The restaurant operates at a price tier consistent with its three-star peer group across Switzerland and wider Europe. Booking this far in advance is standard at this level: European three-star addresses with significant international demand typically fill months ahead, particularly for weekend dates. For those planning a broader Graubünden itinerary, the full Fürstenau restaurants guide maps the dining options across the village, while the Fürstenau hotels guide covers accommodation. Additional context on the area's drinking and cultural offerings appears in the bars guide, wineries guide, and experiences guide.

For those building a Swiss alpine dining itinerary, the regional peer set extends beyond Graubünden. focus ATELIER in Vitznau, Colonnade in Lucerne, Da Vittorio in St. Moritz, and Einstein Gourmet in Sankt Gallen each represent distinct points on the spectrum of Swiss fine dining, from lakeside creative menus to urban European formats.

What Should I Eat at Schloss Schauenstein?

Schauenstein's kitchen operates within a creative European framework that treats alpine produce , and vegetables in particular , as primary material rather than supporting cast. The menu format is tasting-led, consistent with the three-star European tradition, and changes with the seasons.
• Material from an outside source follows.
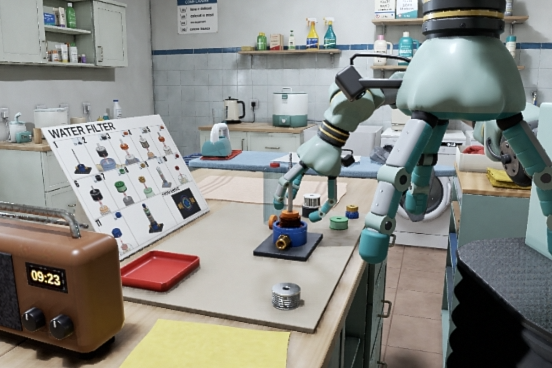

Given the kitchen's documented emphasis on vegetable cookery and regional Graubünden ingredients, plant-based courses are not an afterthought but a signature register. Diners with a genuine interest in creative vegetable cookery will find the menu aligned with that interest at a depth that most European addresses at this tier do not offer. The sustained La Liste score of 98 points and the fifteen-year World's 50 Best presence confirm that this approach has been critically received as coherent and technically accomplished over time, rather than as a passing format experiment. Specific current dishes are leading confirmed directly with the restaurant, as the menu reflects seasonal availability in a region where alpine growing conditions are a genuine constraint.